The episode appears to start out like your typical episode; Clayface returns, sneaks into a building in disguise, and gets stopped by Batman.  Aside from a funny line from Alfred, nothing feels different from any Batman vs bad guy show.  But it gets interesting.  We find that not only has Hagen been growing structurally unsound, but also that he is being aided by an old actress friend of his, a woman who used to act alongside him in melodramatic Hollywood pictures.  Any sense that the episode’s drama goes too over the top is quelled instantly after the viewer picks up on the various film references that begin to pop up.  Stella Bates, the name of Hagen’s accomplice, is a mishmash of the Stella from A Streetcar Named Desire and the Bates from Psycho and surely enough both of these films are referenced so it’s not a ludicrous parallel.  Take that and combine it with the fact that Stella spends her time watching old movie that she and Hagen starred in, and that the mold that she has constructed for Clayface in order to solidify himself bears resemblance to a certain Hollywood award all point to the fact that this episode is completely self aware of any film cliché it happens it use.  As soon as that clicks, the episode becomes one of the most enjoyable experiences in all of ‘Batman: the Animated Series’. 

Of course, the episode isn’t The Simpsons.  These references don’t dominate the episode, nor do they undermine the serious themes the episode deals with.  Even though the writers feel inclined to throw in humorous asides, what’s happening to Hagen is very dramatic indeed.  If ‘Feat of Clay’ showed us the transformation of a regular actor into a monster, then ‘Mudslide’ shows him deteriorating even further.  With his solidity dies his strength, and without that, not only has Hagen lost his humanity, but also he has lost any value he has ever had, both as a man and as Clayface.  While Hagen has never been likable before, this actually makes him sympathetic.  It wasn’t really depressing watching him turn into a monster; his career was already finished and he deserved it for his obsessive behavior.  Here, however, he’s not out to steal or hurt anyone; he’s really dying in a sense. 

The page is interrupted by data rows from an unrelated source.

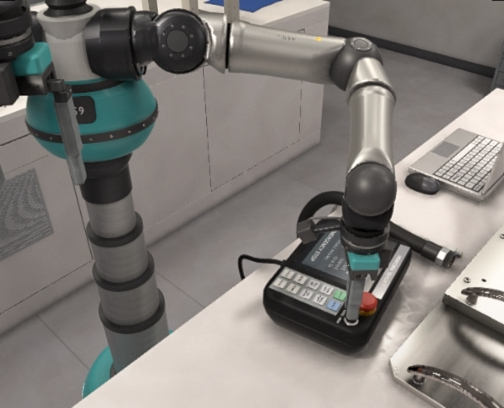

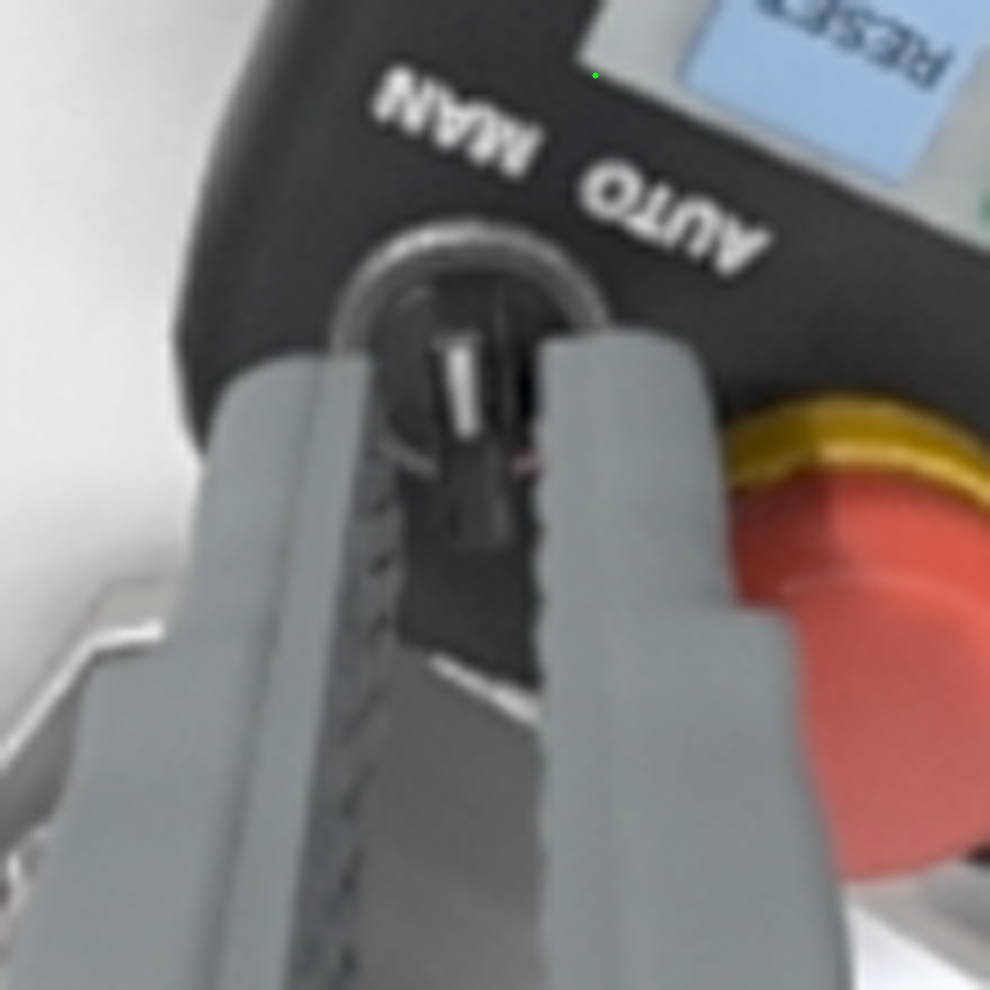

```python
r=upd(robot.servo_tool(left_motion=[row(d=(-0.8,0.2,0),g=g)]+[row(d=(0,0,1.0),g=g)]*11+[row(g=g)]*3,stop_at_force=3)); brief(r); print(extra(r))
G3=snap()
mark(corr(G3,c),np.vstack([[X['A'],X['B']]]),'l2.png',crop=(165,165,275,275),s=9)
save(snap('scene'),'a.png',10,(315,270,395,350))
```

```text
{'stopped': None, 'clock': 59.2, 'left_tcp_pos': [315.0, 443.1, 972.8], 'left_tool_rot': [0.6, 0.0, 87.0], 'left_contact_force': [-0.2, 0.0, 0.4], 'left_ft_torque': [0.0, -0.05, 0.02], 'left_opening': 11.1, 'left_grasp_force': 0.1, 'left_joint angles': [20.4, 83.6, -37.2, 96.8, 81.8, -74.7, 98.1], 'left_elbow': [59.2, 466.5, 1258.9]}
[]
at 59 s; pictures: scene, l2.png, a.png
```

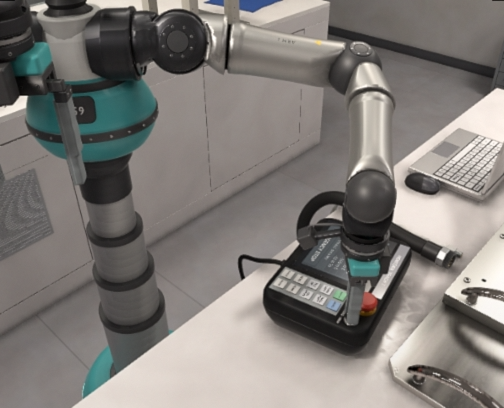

The episode goes on to combine the over-the-top film elements with genuine sadness, as in the midst of intentionally badly scripted dialogue, Hagen falls to his apparent death.  On the surface, it’s an ordinary piece of ‘Batman’ drama, but underneath it’s a humorous look at Hollywood clichés, all of which emanate appropriately from the actor who turned into a creature that could take on any identity.  It’s also an appropriate mirror to the end of ‘Feat of Clay’.  Both episodes play with the idea that Clayface’s defeat is the equivalent of the death scene from a movie.  In ‘Feat of Clay’, he was putting on an act to mask the fact that this really was not his true end, despite the seeming seriousness of the episode’s tone.  Ironically, in ‘Mudslide, he was dead serious about his problems, but they were rooted in a story that mocked the idea of dramatic climaxes and tragic demise.  

With great animation from Studio Junio and a solid script full of rich detail, ‘Mudslide’ really is one of the better episodes of ‘Batman: the Animated Series’.  It seems that Clayface episodes lends themselves to greatness in all areas of production.